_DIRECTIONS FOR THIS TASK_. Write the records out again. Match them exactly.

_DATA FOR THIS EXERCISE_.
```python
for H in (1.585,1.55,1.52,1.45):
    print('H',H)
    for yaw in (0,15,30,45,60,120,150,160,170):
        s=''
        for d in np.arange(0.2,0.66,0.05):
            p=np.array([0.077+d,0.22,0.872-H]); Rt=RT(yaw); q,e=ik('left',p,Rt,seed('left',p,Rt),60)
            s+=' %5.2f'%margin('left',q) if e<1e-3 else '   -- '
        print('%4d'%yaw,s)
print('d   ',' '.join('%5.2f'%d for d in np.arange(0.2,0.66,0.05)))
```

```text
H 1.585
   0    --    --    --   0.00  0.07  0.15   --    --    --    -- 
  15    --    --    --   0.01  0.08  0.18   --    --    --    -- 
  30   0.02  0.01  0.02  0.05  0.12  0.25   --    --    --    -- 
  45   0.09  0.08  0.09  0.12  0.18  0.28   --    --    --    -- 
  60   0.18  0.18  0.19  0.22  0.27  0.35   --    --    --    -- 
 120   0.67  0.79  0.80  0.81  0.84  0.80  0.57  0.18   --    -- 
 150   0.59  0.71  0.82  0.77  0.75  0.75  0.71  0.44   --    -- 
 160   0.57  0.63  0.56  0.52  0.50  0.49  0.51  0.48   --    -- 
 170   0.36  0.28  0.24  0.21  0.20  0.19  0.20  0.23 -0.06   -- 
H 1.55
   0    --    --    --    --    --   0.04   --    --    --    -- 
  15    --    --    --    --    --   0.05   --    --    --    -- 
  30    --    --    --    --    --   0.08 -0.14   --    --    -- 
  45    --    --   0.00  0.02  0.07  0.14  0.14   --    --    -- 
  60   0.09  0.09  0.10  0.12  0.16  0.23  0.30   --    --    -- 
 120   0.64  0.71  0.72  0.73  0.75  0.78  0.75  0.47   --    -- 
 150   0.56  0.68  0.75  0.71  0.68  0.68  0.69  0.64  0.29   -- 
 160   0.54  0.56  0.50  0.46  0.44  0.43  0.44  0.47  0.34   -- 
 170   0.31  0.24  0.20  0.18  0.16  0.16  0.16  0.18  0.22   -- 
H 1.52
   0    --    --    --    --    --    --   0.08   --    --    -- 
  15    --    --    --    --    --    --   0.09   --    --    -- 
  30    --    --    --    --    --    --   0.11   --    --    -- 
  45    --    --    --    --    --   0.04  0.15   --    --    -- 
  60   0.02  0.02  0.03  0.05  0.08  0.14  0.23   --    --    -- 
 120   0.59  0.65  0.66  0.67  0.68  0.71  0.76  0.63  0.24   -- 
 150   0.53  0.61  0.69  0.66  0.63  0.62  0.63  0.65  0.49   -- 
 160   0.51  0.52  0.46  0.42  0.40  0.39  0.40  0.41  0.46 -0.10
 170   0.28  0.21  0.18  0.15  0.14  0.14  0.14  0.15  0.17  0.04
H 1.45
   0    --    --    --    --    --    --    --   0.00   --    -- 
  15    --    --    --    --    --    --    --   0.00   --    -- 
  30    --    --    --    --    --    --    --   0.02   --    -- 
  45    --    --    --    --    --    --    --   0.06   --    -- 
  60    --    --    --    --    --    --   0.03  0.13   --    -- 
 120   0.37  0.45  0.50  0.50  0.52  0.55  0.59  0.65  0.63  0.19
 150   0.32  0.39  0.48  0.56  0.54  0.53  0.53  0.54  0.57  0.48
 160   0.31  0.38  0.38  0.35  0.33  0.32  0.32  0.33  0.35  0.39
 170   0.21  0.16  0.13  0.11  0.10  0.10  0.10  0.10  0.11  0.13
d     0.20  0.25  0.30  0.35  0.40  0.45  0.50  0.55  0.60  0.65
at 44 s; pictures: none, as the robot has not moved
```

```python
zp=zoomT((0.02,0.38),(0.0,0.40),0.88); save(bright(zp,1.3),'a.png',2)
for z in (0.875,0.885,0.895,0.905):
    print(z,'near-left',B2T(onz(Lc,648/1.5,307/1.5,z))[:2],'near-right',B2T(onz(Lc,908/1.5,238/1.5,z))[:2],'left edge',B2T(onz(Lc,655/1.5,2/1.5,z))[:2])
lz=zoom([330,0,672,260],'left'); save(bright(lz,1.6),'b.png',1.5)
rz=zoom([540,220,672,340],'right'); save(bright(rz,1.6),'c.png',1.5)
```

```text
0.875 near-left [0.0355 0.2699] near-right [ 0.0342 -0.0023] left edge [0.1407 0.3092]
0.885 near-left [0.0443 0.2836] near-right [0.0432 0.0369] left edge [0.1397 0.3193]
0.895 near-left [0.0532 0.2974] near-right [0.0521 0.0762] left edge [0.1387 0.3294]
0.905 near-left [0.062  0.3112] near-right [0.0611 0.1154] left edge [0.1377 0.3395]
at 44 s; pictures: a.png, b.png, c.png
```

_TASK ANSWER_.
```python
for H in (1.585,1.55,1.52,1.45):
    print('H',H)
    for yaw in (0,15,30,45,60,120,150,160,170):
        s=''
        for d in np.arange(0.2,0.66,0.05):
            p=np.array([0.077+d,0.22,0.872-H]); Rt=RT(yaw); q,e=ik('left',p,Rt,seed('left',p,Rt),60)
            s+=' %5.2f'%margin('left',q) if e<1e-3 else '   -- '
        print('%4d'%yaw,s)
print('d   ',' '.join('%5.2f'%d for d in np.arange(0.2,0.66,0.05)))
```

```text
H 1.585
   0    --    --    --   0.00  0.07  0.15   --    --    --    -- 
  15    --    --    --   0.01  0.08  0.18   --    --    --    -- 
  30   0.02  0.01  0.02  0.05  0.12  0.25   --    --    --    -- 
  45   0.09  0.08  0.09  0.12  0.18  0.28   --    --    --    -- 
  60   0.18  0.18  0.19  0.22  0.27  0.35   --    --    --    -- 
 120   0.67  0.79  0.80  0.81  0.84  0.80  0.57  0.18   --    -- 
 150   0.59  0.71  0.82  0.77  0.75  0.75  0.71  0.44   --    -- 
 160   0.57  0.63  0.56  0.52  0.50  0.49  0.51  0.48   --    -- 
 170   0.36  0.28  0.24  0.21  0.20  0.19  0.20  0.23 -0.06   -- 
H 1.55
   0    --    --    --    --    --   0.04   --    --    --    -- 
  15    --    --    --    --    --   0.05   --    --    --    -- 
  30    --    --    --    --    --   0.08 -0.14   --    --    -- 
  45    --    --   0.00  0.02  0.07  0.14  0.14   --    --    -- 
  60   0.09  0.09  0.10  0.12  0.16  0.23  0.30   --    --    -- 
 120   0.64  0.71  0.72  0.73  0.75  0.78  0.75  0.47   --    -- 
 150   0.56  0.68  0.75  0.71  0.68  0.68  0.69  0.64  0.29   -- 
 160   0.54  0.56  0.50  0.46  0.44  0.43  0.44  0.47  0.34   -- 
 170   0.31  0.24  0.20  0.18  0.16  0.16  0.16  0.18  0.22   -- 
H 1.52
   0    --    --    --    --    --    --   0.08   --    --    -- 
  15    --    --    --    --    --    --   0.09   --    --    -- 
  30    --    --    --    --    --    --   0.11   --    --    -- 
  45    --    --    --    --    --   0.04  0.15   --    --    -- 
  60   0.02  0.02  0.03  0.05  0.08  0.14  0.23   --    --    -- 
 120   0.59  0.65  0.66  0.67  0.68  0.71  0.76  0.63  0.24   -- 
 150   0.53  0.61  0.69  0.66  0.63  0.62  0.63  0.65  0.49   -- 
 160   0.51  0.52  0.46  0.42  0.40  0.39  0.40  0.41  0.46 -0.10
 170   0.28  0.21  0.18  0.15  0.14  0.14  0.14  0.15  0.17  0.04
H 1.45
   0    --    --    --    --    --    --    --   0.00   --    -- 
  15    --    --    --    --    --    --    --   0.00   --    -- 
  30    --    --    --    --    --    --    --   0.02   --    -- 
  45    --    --    --    --    --    --    --   0.06   --    -- 
  60    --    --    --    --    --    --   0.03  0.13   --    -- 
 120   0.37  0.45  0.50  0.50  0.52  0.55  0.59  0.65  0.63  0.19
 150   0.32  0.39  0.48  0.56  0.54  0.53  0.53  0.54  0.57  0.48
 160   0.31  0.38  0.38  0.35  0.33  0.32  0.32  0.33  0.35  0.39
 170   0.21  0.16  0.13  0.11  0.10  0.10  0.10  0.10  0.11  0.13
d     0.20  0.25  0.30  0.35  0.40  0.45  0.50  0.55  0.60  0.65
at 44 s; pictures: none, as the robot has not moved
```

```python
zp=zoomT((0.02,0.38),(0.0,0.40),0.88); save(bright(zp,1.3),'a.png',2)
for z in (0.875,0.885,0.895,0.905):
    print(z,'near-left',B2T(onz(Lc,648/1.5,307/1.5,z))[:2],'near-right',B2T(onz(Lc,908/1.5,238/1.5,z))[:2],'left edge',B2T(onz(Lc,655/1.5,2/1.5,z))[:2])
lz=zoom([330,0,672,260],'left'); save(bright(lz,1.6),'b.png',1.5)
rz=zoom([540,220,672,340],'right'); save(bright(rz,1.6),'c.png',1.5)
```

```text
0.875 near-left [0.0355 0.2699] near-right [ 0.0342 -0.0023] left edge [0.1407 0.3092]
0.885 near-left [0.0443 0.2836] near-right [0.0432 0.0369] left edge [0.1397 0.3193]
0.895 near-left [0.0532 0.2974] near-right [0.0521 0.0762] left edge [0.1387 0.3294]
0.905 near-left [0.062  0.3112] near-right [0.0611 0.1154] left edge [0.1377 0.3395]
at 44 s; pictures: a.png, b.png, c.png
```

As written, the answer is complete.